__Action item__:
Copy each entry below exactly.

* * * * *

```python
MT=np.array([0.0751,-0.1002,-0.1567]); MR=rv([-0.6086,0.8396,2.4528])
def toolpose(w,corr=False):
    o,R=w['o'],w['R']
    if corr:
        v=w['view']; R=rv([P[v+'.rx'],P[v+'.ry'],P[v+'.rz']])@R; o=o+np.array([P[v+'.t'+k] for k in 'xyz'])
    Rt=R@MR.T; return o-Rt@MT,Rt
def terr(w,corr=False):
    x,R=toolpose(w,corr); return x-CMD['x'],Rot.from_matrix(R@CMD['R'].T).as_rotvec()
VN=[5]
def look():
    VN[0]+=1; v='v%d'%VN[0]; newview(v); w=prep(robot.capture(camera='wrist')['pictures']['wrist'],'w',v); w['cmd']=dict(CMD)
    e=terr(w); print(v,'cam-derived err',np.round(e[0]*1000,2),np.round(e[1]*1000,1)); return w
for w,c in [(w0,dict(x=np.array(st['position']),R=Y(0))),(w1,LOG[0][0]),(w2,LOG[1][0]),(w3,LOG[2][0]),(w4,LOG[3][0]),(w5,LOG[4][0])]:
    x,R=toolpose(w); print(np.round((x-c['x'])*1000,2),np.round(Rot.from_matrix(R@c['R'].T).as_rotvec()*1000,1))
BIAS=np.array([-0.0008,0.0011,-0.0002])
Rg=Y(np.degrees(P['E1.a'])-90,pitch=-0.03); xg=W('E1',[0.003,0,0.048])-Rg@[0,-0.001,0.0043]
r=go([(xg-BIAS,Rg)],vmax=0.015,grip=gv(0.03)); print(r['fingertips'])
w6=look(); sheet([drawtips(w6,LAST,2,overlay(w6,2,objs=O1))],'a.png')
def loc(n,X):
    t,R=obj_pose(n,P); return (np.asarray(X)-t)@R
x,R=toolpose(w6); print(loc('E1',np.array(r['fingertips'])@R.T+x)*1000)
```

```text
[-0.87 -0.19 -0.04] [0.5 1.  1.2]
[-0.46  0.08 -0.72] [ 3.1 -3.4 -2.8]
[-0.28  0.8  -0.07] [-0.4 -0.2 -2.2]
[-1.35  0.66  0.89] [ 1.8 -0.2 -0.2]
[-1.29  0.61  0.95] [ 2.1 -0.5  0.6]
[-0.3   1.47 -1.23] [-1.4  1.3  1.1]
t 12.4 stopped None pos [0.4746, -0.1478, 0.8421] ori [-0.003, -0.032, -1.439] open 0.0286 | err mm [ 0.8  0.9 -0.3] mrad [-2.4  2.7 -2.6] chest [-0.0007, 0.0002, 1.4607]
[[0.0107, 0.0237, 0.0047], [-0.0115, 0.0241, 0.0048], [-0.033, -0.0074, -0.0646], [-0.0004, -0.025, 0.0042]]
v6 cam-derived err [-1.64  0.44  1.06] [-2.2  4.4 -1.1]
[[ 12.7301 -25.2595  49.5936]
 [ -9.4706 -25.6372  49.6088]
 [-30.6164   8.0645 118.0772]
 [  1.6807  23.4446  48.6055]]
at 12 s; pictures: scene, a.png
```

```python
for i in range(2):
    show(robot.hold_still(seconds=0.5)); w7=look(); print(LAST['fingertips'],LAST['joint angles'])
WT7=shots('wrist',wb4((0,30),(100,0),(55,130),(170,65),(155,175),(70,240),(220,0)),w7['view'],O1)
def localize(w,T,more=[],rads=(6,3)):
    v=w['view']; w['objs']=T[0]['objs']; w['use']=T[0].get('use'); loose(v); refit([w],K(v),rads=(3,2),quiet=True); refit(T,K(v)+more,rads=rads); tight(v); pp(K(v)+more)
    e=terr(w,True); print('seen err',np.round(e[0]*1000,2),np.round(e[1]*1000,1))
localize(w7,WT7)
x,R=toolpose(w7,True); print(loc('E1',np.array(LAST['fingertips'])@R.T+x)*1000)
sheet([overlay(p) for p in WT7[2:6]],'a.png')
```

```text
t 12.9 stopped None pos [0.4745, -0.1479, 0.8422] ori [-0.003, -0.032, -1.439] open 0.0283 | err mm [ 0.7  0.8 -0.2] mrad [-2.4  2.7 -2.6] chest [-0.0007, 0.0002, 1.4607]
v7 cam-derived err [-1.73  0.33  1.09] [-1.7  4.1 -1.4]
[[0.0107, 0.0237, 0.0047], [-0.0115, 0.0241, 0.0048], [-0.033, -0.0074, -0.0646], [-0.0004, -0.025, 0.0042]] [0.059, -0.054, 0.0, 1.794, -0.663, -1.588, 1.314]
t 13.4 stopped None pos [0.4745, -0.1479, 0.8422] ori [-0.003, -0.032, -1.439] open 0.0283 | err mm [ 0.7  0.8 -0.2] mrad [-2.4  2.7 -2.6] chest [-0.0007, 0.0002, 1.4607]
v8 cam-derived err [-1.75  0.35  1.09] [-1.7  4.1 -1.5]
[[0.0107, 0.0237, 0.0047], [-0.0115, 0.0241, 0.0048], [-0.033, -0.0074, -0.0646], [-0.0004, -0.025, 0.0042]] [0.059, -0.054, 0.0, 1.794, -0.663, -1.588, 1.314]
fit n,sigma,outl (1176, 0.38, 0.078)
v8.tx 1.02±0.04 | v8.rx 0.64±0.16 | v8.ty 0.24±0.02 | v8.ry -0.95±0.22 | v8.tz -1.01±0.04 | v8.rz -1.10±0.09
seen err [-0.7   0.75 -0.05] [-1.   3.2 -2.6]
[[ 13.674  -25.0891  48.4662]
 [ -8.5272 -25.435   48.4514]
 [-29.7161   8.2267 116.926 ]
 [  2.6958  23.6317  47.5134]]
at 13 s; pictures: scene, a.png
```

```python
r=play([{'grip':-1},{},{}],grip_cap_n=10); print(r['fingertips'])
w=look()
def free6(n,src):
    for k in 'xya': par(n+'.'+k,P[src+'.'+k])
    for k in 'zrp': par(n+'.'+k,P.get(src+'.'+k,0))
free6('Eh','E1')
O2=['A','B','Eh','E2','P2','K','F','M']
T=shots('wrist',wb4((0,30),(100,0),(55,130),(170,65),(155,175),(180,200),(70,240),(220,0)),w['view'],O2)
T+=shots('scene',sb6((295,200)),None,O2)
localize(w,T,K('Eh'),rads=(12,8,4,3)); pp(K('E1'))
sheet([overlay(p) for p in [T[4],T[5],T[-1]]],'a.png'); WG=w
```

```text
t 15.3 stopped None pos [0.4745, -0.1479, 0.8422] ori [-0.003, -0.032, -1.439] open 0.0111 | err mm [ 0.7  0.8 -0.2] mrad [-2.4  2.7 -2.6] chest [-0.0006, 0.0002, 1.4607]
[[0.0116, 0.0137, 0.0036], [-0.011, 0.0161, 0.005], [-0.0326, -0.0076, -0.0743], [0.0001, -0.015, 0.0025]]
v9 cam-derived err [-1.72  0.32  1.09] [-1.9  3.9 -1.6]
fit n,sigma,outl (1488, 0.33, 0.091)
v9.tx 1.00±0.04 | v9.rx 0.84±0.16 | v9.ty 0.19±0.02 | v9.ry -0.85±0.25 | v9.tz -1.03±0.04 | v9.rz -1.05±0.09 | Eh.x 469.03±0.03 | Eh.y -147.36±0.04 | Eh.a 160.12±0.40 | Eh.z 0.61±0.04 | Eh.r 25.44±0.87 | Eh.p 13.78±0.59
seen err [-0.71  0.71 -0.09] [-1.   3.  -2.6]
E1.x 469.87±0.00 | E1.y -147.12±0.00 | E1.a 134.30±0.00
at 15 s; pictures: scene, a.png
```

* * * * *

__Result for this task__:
```python
MT=np.array([0.0751,-0.1002,-0.1567]); MR=rv([-0.6086,0.8396,2.4528])
def toolpose(w,corr=False):
    o,R=w['o'],w['R']
    if corr:
        v=w['view']; R=rv([P[v+'.rx'],P[v+'.ry'],P[v+'.rz']])@R; o=o+np.array([P[v+'.t'+k] for k in 'xyz'])
    Rt=R@MR.T; return o-Rt@MT,Rt
def terr(w,corr=False):
    x,R=toolpose(w,corr); return x-CMD['x'],Rot.from_matrix(R@CMD['R'].T).as_rotvec()
VN=[5]
def look():
    VN[0]+=1; v='v%d'%VN[0]; newview(v); w=prep(robot.capture(camera='wrist')['pictures']['wrist'],'w',v); w['cmd']=dict(CMD)
    e=terr(w); print(v,'cam-derived err',np.round(e[0]*1000,2),np.round(e[1]*1000,1)); return w
for w,c in [(w0,dict(x=np.array(st['position']),R=Y(0))),(w1,LOG[0][0]),(w2,LOG[1][0]),(w3,LOG[2][0]),(w4,LOG[3][0]),(w5,LOG[4][0])]:
    x,R=toolpose(w); print(np.round((x-c['x'])*1000,2),np.round(Rot.from_matrix(R@c['R'].T).as_rotvec()*1000,1))
BIAS=np.array([-0.0008,0.0011,-0.0002])
Rg=Y(np.degrees(P['E1.a'])-90,pitch=-0.03); xg=W('E1',[0.003,0,0.048])-Rg@[0,-0.001,0.0043]
r=go([(xg-BIAS,Rg)],vmax=0.015,grip=gv(0.03)); print(r['fingertips'])
w6=look(); sheet([drawtips(w6,LAST,2,overlay(w6,2,objs=O1))],'a.png')
def loc(n,X):
    t,R=obj_pose(n,P); return (np.asarray(X)-t)@R
x,R=toolpose(w6); print(loc('E1',np.array(r['fingertips'])@R.T+x)*1000)
```

```text
[-0.87 -0.19 -0.04] [0.5 1.  1.2]
[-0.46  0.08 -0.72] [ 3.1 -3.4 -2.8]
[-0.28  0.8  -0.07] [-0.4 -0.2 -2.2]
[-1.35  0.66  0.89] [ 1.8 -0.2 -0.2]
[-1.29  0.61  0.95] [ 2.1 -0.5  0.6]
[-0.3   1.47 -1.23] [-1.4  1.3  1.1]
t 12.4 stopped None pos [0.4746, -0.1478, 0.8421] ori [-0.003, -0.032, -1.439] open 0.0286 | err mm [ 0.8  0.9 -0.3] mrad [-2.4  2.7 -2.6] chest [-0.0007, 0.0002, 1.4607]
[[0.0107, 0.0237, 0.0047], [-0.0115, 0.0241, 0.0048], [-0.033, -0.0074, -0.0646], [-0.0004, -0.025, 0.0042]]
v6 cam-derived err [-1.64  0.44  1.06] [-2.2  4.4 -1.1]
[[ 12.7301 -25.2595  49.5936]
 [ -9.4706 -25.6372  49.6088]
 [-30.6164   8.0645 118.0772]
 [  1.6807  23.4446  48.6055]]
at 12 s; pictures: scene, a.png
```

```python
for i in range(2):
    show(robot.hold_still(seconds=0.5)); w7=look(); print(LAST['fingertips'],LAST['joint angles'])
WT7=shots('wrist',wb4((0,30),(100,0),(55,130),(170,65),(155,175),(70,240),(220,0)),w7['view'],O1)
def localize(w,T,more=[],rads=(6,3)):
    v=w['view']; w['objs']=T[0]['objs']; w['use']=T[0].get('use'); loose(v); refit([w],K(v),rads=(3,2),quiet=True); refit(T,K(v)+more,rads=rads); tight(v); pp(K(v)+more)
    e=terr(w,True); print('seen err',np.round(e[0]*1000,2),np.round(e[1]*1000,1))
localize(w7,WT7)
x,R=toolpose(w7,True); print(loc('E1',np.array(LAST['fingertips'])@R.T+x)*1000)
sheet([overlay(p) for p in WT7[2:6]],'a.png')
```

```text
t 12.9 stopped None pos [0.4745, -0.1479, 0.8422] ori [-0.003, -0.032, -1.439] open 0.0283 | err mm [ 0.7  0.8 -0.2] mrad [-2.4  2.7 -2.6] chest [-0.0007, 0.0002, 1.4607]
v7 cam-derived err [-1.73  0.33  1.09] [-1.7  4.1 -1.4]
[[0.0107, 0.0237, 0.0047], [-0.0115, 0.0241, 0.0048], [-0.033, -0.0074, -0.0646], [-0.0004, -0.025, 0.0042]] [0.059, -0.054, 0.0, 1.794, -0.663, -1.588, 1.314]
t 13.4 stopped None pos [0.4745, -0.1479, 0.8422] ori [-0.003, -0.032, -1.439] open 0.0283 | err mm [ 0.7  0.8 -0.2] mrad [-2.4  2.7 -2.6] chest [-0.0007, 0.0002, 1.4607]
v8 cam-derived err [-1.75  0.35  1.09] [-1.7  4.1 -1.5]
[[0.0107, 0.0237, 0.0047], [-0.0115, 0.0241, 0.0048], [-0.033, -0.0074, -0.0646], [-0.0004, -0.025, 0.0042]] [0.059, -0.054, 0.0, 1.794, -0.663, -1.588, 1.314]
fit n,sigma,outl (1176, 0.38, 0.078)
v8.tx 1.02±0.04 | v8.rx 0.64±0.16 | v8.ty 0.24±0.02 | v8.ry -0.95±0.22 | v8.tz -1.01±0.04 | v8.rz -1.10±0.09
seen err [-0.7   0.75 -0.05] [-1.   3.2 -2.6]
[[ 13.674  -25.0891  48.4662]
 [ -8.5272 -25.435   48.4514]
 [-29.7161   8.2267 116.926 ]
 [  2.6958  23.6317  47.5134]]
at 13 s; pictures: scene, a.png
```

```python
r=play([{'grip':-1},{},{}],grip_cap_n=10); print(r['fingertips'])
w=look()
def free6(n,src):
    for k in 'xya': par(n+'.'+k,P[src+'.'+k])
    for k in 'zrp': par(n+'.'+k,P.get(src+'.'+k,0))
free6('Eh','E1')
O2=['A','B','Eh','E2','P2','K','F','M']
T=shots('wrist',wb4((0,30),(100,0),(55,130),(170,65),(155,175),(180,200),(70,240),(220,0)),w['view'],O2)
T+=shots('scene',sb6((295,200)),None,O2)
localize(w,T,K('Eh'),rads=(12,8,4,3)); pp(K('E1'))
sheet([overlay(p) for p in [T[4],T[5],T[-1]]],'a.png'); WG=w
```

```text
t 15.3 stopped None pos [0.4745, -0.1479, 0.8422] ori [-0.003, -0.032, -1.439] open 0.0111 | err mm [ 0.7  0.8 -0.2] mrad [-2.4  2.7 -2.6] chest [-0.0006, 0.0002, 1.4607]
[[0.0116, 0.0137, 0.0036], [-0.011, 0.0161, 0.005], [-0.0326, -0.0076, -0.0743], [0.0001, -0.015, 0.0025]]
v9 cam-derived err [-1.72  0.32  1.09] [-1.9  3.9 -1.6]
fit n,sigma,outl (1488, 0.33, 0.091)
v9.tx 1.00±0.04 | v9.rx 0.84±0.16 | v9.ty 0.19±0.02 | v9.ry -0.85±0.25 | v9.tz -1.03±0.04 | v9.rz -1.05±0.09 | Eh.x 469.03±0.03 | Eh.y -147.36±0.04 | Eh.a 160.12±0.40 | Eh.z 0.61±0.04 | Eh.r 25.44±0.87 | Eh.p 13.78±0.59
seen err [-0.71  0.71 -0.09] [-1.   3.  -2.6]
E1.x 469.87±0.00 | E1.y -147.12±0.00 | E1.a 134.30±0.00
at 15 s; pictures: scene, a.png
```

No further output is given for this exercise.